You were talking about it in a thread that some people believe that Phenom runs faster in real-life conditions a specific game.
And you say "Since the Phenom is faster in this game, what makes you think that it may not be faster in another game?"
So in other words you said "phenom might be faster in other games that we haven't tested".
With the same "way" you can easily come up with "Since the C2Q wins in 50 of the 52 tests, we can assume that it's faster in other (untested) apps/games/etc".
Heck we're once again taking things into a personal level without a single reason to do that.
I don't know what made you "insult" me, but if my first post was "confusing" or just written in a unclear way and you felt insulted, then I apologize.
I can, and will -- unfortunately, do not expect data soon -- my plans are not to swap out the 9850 for a while.
I did drop the HTT bus down to 800 Mhz on the 9850 and retested, made just a few FPS difference, not much at all. The biggest modulator for the 9850 was memory speed, DDR2-667 to DDR2-1066 (in the increments the dividers allow) showed a total of around 10-12 FPS in either script. (I don't have the data in front of me, and have not been very systematic, I will go back and do that shortly).

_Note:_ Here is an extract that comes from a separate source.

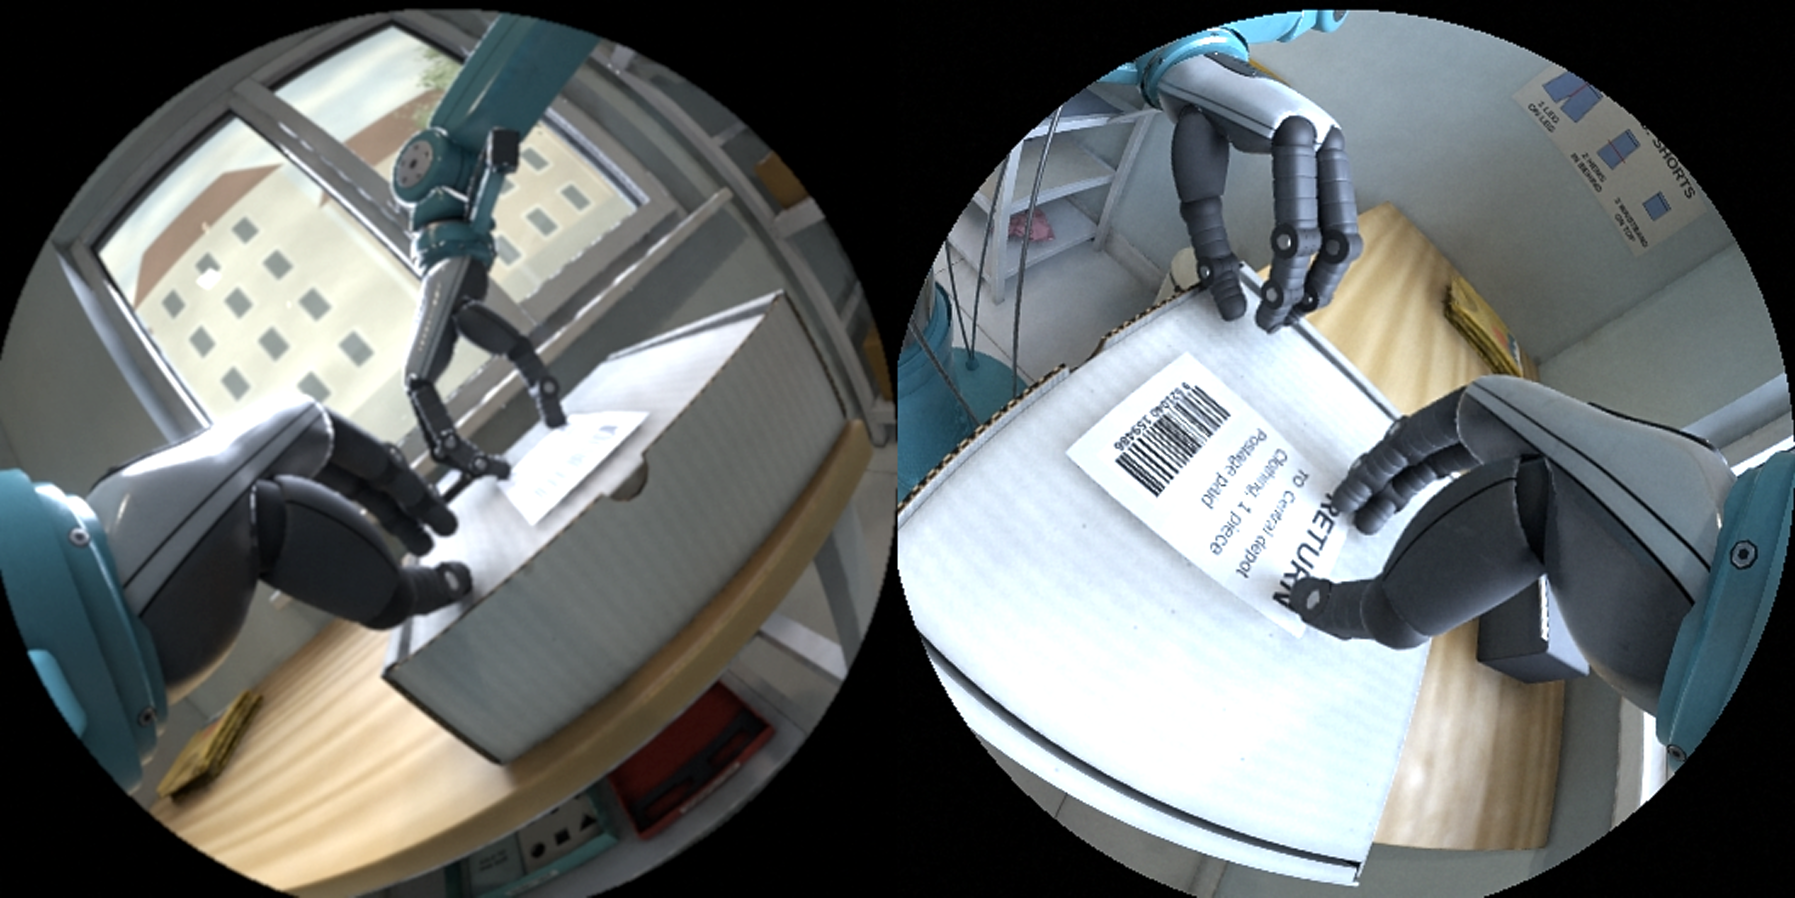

There is one difference between the two setups -- all components were matched, and bought at the same time, except the 8800 GTXs, one was purchased about 8 months prior (the one in the phenom). The BIOS is different, so to be thorough I need to swap the cards between the two rigs and doublecheck.
Jack
Actually, yes... I just picked up a i9300 myself, so getting someone to run benches to check reproducibility across different configs would be interesting to.
What MB, memory, OS?
EDIT: What I am finding (initial info) is that the 6 Meg (1/2 the cache) at the same clock has a bigger impact than what I would have thought.